A current evolutionary hypothesis predicts that the most extreme forms of animal weaponry arise in systems where combatants fight each other one-to-one, in duels. It has also been suggested that arms races in human interstate conflicts are more likely to escalate in cases where there are only two opponents. However, directly testing whether duels matter for weapon investment is difficult in animals and impossible in interstate conflicts.

In other words: it’s really hard to study one-on-one animal violence at a scale that’s big enough to provide a representative amount of data. There’s ethical reasons against it: forcing animals to fight is an illegal practice in most civilized countries because creatures such as dogs and roosters can’t consent to such activity and don’t normally hold gladiator matches in the wild.

And there are also scientific reasons against creating animal-world pit fights. For starters, we can’t go around starting fights or forcing animals into situations where they’ll fight if we want to learn anything. If we’re altering the natural path a subject would take, we’re no longer studying evolution. And there’s little to be learned about a species if we only look at the data relevant to a single DNA iteration.

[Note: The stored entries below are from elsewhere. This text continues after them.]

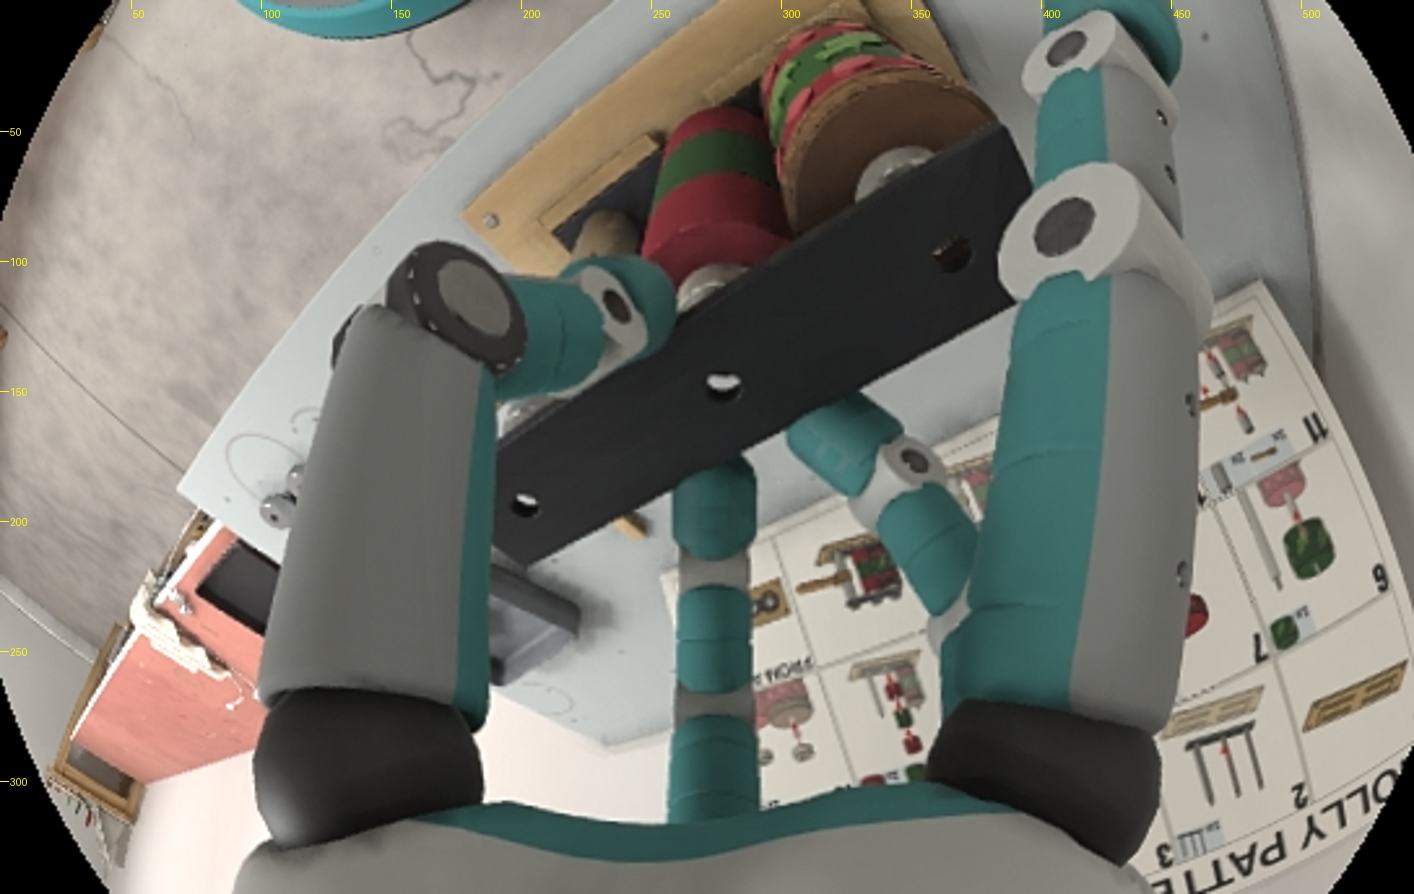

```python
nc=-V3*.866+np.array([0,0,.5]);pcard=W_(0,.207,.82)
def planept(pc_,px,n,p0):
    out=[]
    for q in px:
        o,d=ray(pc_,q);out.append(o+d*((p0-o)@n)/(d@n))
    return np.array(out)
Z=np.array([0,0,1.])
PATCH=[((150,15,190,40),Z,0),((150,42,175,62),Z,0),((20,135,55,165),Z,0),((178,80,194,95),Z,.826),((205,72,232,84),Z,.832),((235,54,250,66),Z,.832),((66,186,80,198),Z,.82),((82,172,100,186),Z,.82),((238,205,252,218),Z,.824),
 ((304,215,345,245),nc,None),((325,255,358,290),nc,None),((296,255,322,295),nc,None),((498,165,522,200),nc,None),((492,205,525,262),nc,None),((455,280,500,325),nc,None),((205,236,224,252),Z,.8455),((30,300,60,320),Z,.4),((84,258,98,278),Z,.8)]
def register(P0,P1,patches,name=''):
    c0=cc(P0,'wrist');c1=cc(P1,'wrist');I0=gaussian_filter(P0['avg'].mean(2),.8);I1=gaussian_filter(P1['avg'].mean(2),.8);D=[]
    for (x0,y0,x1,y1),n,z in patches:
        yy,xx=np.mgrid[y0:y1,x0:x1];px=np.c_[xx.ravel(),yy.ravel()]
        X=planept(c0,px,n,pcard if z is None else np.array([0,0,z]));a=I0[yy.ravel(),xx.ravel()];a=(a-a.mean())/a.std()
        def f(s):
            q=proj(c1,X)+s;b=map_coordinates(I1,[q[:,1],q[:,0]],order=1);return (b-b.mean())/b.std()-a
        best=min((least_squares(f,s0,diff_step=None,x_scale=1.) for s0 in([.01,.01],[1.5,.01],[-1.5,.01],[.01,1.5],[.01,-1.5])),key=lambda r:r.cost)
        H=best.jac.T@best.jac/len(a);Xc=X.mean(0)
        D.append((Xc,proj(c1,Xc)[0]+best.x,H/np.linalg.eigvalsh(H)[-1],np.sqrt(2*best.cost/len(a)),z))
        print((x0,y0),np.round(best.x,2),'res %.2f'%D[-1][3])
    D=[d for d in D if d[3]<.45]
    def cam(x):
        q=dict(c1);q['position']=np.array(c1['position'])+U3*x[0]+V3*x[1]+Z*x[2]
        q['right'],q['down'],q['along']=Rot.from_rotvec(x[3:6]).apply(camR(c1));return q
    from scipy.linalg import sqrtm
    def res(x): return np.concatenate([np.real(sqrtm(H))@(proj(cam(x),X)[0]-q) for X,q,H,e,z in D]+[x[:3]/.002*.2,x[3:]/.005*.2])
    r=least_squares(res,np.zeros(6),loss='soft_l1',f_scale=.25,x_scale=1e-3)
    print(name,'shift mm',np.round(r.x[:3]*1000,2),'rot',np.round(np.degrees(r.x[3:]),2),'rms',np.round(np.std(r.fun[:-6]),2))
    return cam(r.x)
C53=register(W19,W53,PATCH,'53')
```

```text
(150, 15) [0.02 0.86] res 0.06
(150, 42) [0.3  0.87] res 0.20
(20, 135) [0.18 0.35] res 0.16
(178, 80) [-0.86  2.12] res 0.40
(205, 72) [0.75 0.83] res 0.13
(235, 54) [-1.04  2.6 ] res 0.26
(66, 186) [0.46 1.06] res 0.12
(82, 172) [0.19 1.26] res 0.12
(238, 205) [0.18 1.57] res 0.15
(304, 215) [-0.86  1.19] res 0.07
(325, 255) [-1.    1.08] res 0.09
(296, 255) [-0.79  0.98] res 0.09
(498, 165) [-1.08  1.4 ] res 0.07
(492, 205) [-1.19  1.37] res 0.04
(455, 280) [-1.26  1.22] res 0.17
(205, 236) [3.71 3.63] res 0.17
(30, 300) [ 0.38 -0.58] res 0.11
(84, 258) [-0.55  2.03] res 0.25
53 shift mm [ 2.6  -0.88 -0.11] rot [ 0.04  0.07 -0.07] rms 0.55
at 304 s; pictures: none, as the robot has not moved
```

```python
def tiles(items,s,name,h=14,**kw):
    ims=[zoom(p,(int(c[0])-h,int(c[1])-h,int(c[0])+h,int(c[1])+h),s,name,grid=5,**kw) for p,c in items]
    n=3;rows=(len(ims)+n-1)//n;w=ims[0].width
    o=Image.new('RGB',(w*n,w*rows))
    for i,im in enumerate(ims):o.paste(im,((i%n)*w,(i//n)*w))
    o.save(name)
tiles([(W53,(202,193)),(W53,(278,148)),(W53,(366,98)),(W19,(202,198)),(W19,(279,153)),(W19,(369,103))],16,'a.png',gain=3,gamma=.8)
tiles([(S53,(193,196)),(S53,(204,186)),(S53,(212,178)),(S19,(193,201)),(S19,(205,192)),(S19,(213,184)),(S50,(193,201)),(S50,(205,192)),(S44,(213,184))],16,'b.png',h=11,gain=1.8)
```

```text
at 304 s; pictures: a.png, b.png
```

However some species do have a natural habit of fighting to the death in one-on-one battles – humans are one of them. Some creatures have duels for social or non-explicit reasons, such as when bucks lock antlers to determine mating status or nematodes rip each other apart just because they can. And others fight to the death for territory or food – spiders and pumas, for example. But these kinds of duels tend to be the exception in nature.

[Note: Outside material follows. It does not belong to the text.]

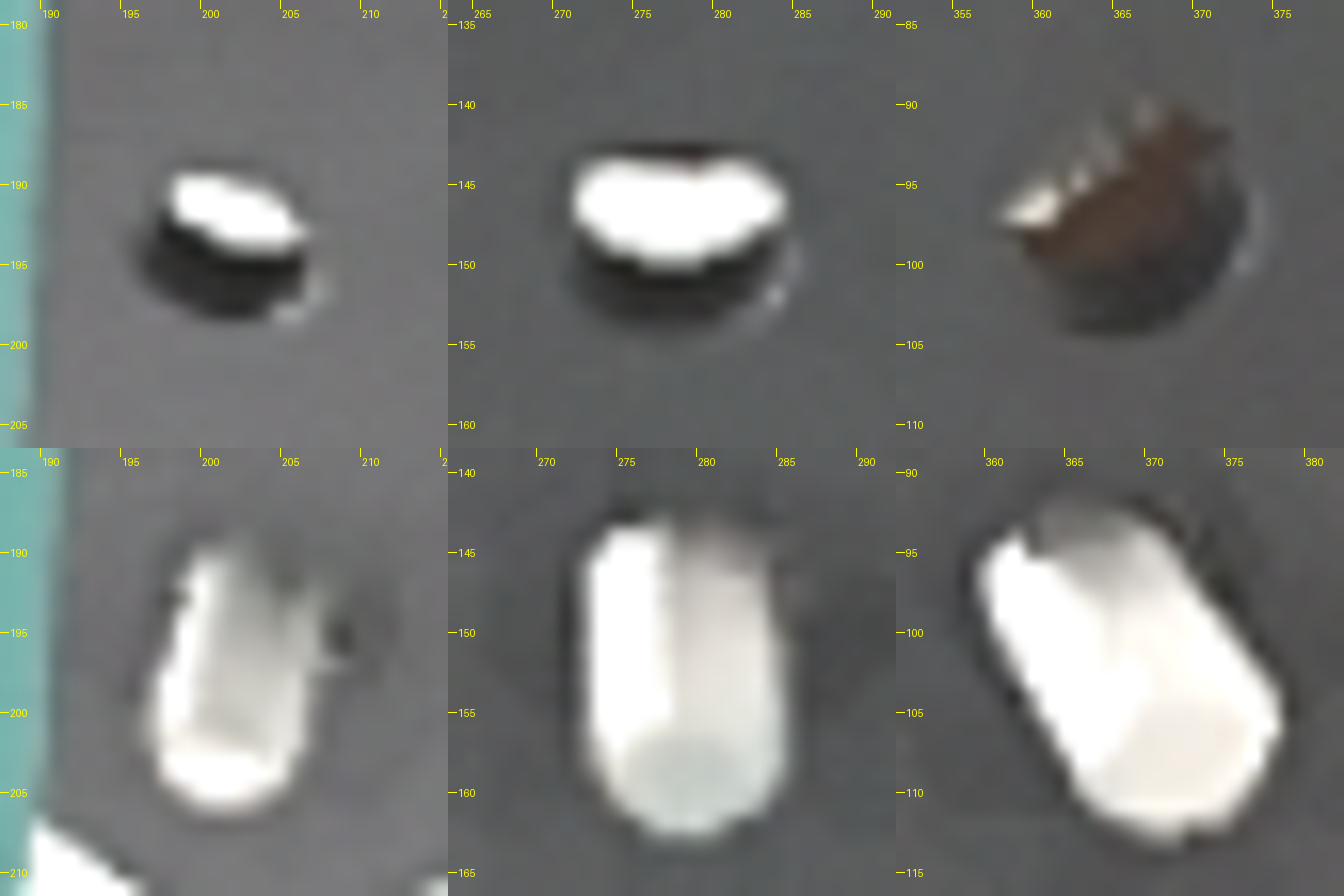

The reason it’s important to understand these systems is simple: the more we understand how arms races work, the better we’ll be able to understand the limits of binary thinking. As anyone who’s seen the classic 1983 film “War Games” knows, the only way to win an arms race is not to play the game.

Humans went from smacking each other on the heads with sticks to mutually assured destruction via global thermonuclear detonation in a relatively short amount of time, so we’re not a very good test case. Also, we don’t tend to glorify one-on-one death matches anymore.

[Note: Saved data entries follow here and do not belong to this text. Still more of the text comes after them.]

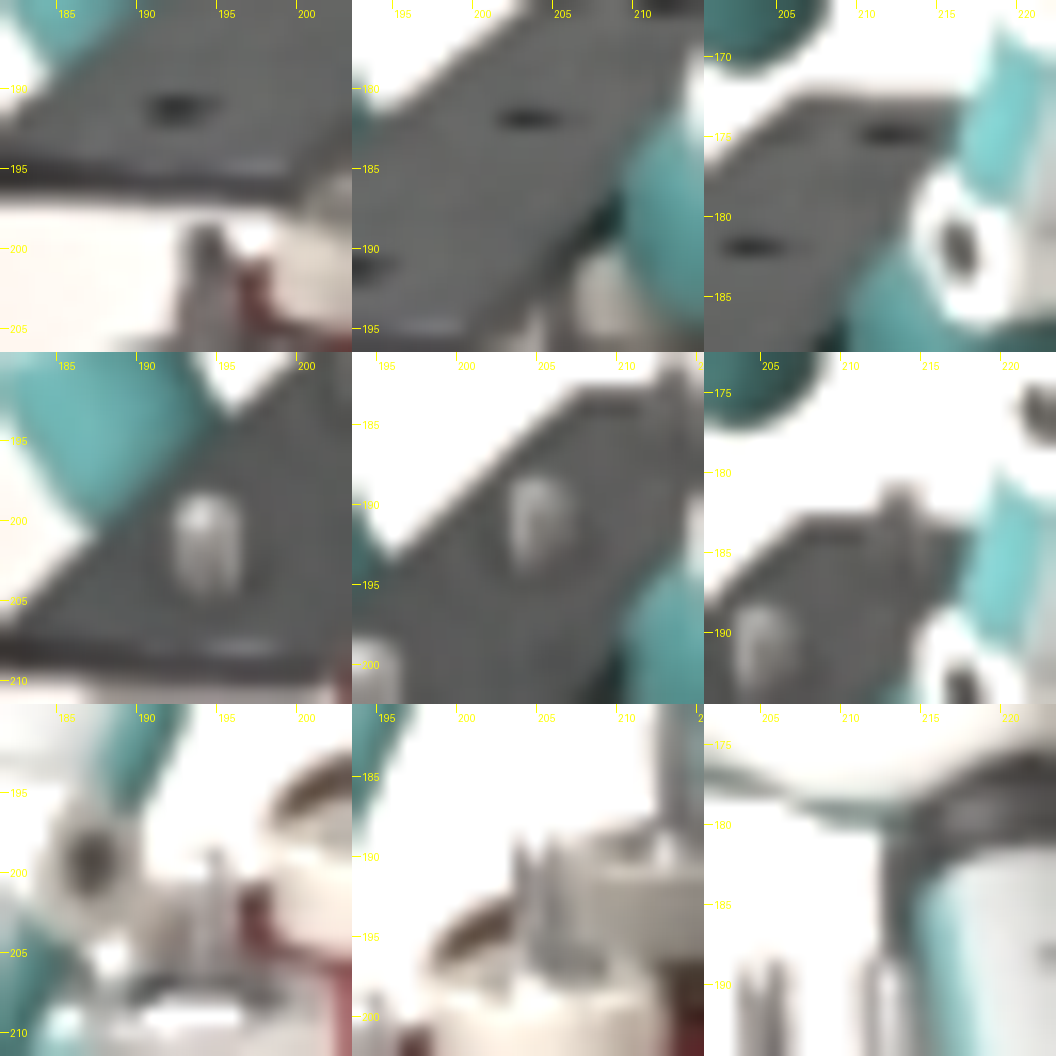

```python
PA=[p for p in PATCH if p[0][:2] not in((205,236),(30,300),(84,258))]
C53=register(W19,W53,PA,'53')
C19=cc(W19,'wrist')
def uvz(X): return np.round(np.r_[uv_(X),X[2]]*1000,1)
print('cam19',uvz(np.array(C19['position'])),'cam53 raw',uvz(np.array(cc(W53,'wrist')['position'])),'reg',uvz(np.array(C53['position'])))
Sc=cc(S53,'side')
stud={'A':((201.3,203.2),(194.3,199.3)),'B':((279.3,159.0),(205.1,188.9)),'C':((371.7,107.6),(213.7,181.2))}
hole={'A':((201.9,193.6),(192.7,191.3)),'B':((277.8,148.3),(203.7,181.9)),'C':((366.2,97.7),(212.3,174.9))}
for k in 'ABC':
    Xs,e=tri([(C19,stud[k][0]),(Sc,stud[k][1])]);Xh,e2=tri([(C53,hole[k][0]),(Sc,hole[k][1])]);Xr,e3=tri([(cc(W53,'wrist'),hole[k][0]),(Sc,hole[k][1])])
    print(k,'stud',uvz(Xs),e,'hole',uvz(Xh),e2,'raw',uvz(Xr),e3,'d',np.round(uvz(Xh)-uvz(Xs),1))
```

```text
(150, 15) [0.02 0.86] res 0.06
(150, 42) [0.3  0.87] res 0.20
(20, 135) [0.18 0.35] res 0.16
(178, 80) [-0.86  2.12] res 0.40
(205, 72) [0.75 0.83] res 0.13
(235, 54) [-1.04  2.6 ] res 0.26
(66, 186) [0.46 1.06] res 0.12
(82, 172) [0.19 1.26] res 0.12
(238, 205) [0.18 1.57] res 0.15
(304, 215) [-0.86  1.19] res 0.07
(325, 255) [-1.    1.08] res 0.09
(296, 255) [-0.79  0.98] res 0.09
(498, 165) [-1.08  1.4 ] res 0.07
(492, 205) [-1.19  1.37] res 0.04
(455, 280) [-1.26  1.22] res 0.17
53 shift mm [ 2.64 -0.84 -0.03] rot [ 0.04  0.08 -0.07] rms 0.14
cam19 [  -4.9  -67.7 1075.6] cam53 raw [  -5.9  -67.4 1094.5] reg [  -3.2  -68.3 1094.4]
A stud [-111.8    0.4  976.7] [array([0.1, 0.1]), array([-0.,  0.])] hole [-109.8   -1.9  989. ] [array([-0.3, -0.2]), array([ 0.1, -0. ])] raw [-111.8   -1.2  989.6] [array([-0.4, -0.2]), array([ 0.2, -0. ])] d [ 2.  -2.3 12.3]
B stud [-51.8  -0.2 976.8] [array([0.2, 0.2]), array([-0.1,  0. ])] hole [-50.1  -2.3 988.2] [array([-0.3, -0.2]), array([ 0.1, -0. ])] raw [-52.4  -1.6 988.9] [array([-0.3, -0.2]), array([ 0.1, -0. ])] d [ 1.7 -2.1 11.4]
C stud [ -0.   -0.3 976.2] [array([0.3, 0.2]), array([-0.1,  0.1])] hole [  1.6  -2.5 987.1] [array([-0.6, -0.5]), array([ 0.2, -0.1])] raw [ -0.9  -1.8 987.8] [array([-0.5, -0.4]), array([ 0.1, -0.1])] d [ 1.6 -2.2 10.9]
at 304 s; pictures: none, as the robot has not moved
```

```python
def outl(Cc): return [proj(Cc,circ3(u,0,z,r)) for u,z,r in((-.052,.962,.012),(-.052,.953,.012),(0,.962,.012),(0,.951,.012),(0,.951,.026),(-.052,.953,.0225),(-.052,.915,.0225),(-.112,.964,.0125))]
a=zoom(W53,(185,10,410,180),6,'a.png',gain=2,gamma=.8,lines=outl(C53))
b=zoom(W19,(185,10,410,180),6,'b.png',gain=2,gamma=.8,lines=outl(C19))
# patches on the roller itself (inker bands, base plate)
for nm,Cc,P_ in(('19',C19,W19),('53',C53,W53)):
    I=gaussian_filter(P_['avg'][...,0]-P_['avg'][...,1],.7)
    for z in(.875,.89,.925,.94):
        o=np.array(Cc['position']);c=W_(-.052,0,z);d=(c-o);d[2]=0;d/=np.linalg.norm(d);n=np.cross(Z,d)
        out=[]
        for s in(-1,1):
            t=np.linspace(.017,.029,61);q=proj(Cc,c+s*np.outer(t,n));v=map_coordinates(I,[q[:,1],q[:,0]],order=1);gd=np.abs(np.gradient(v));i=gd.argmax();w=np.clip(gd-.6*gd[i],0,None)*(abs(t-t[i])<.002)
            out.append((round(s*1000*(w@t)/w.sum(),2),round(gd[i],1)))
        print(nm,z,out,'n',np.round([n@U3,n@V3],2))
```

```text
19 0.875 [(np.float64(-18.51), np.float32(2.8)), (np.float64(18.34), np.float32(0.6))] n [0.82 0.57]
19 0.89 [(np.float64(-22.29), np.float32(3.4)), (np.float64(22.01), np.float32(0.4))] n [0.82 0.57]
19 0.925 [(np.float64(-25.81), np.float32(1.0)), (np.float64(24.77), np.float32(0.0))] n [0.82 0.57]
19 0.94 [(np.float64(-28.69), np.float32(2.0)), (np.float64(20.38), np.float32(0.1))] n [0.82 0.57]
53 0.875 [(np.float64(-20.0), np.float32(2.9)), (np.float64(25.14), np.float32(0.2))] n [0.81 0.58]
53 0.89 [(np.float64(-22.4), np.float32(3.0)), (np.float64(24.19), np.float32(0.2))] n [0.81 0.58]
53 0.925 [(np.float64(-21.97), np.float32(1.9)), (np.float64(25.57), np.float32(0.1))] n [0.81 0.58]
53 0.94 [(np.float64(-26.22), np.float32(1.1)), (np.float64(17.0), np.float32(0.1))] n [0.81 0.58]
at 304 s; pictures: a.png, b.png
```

The researchers used StarCraft to get around this problem. The real-time strategy game is popular among AI researchers because, just like AI models, you can tweak the game’s units’ parameters and then run simulations until your heart’s content.

To test out the evolutionary theory that duels play a significant role in how animal species evolve natural weapons, the team gave certain units combat advantages. According to the researchers:

We found that combatants with experimentally improved fighting power had a large advantage in duels, but that this advantage deteriorated as the complexity of the battlefield was increased by the addition of further combatants.

This indicates, experimentally at least, that the underlying binary systems responsible for such evolutionary paradigms are severely limited in their ability to influence outcomes beyond the individual level. In other words: individual units with superior weaponry found their advantages nullified once duels became multi-front engagements. The researchers believe this systemic review could provide insight in myriad related domains:

Because our results arose in a non-biological system, they suggest that duels may feed arms races not only in the context of exaggerated weaponry and animal contests but also in other systems as well. These might include evolutionary arms races such as those between parasites and hosts, or arms races in non-biological systems such as human technology, business, military escalation, trade wars or cyber warfare.

It’ll be interesting to see where this research goes. We live in a world where everything is an arms race and success is measured at the individual level. This forces us into a binary “first or last” model where the impetus is on finding the fastest solution to any given problem, not necessarily the one that provides the greatest good.

Maybe it’s time to shift our collective focus away from building the next bigger, better, binary machine and into developing quantum computing systems that can see solutions humans and classical AI can’t.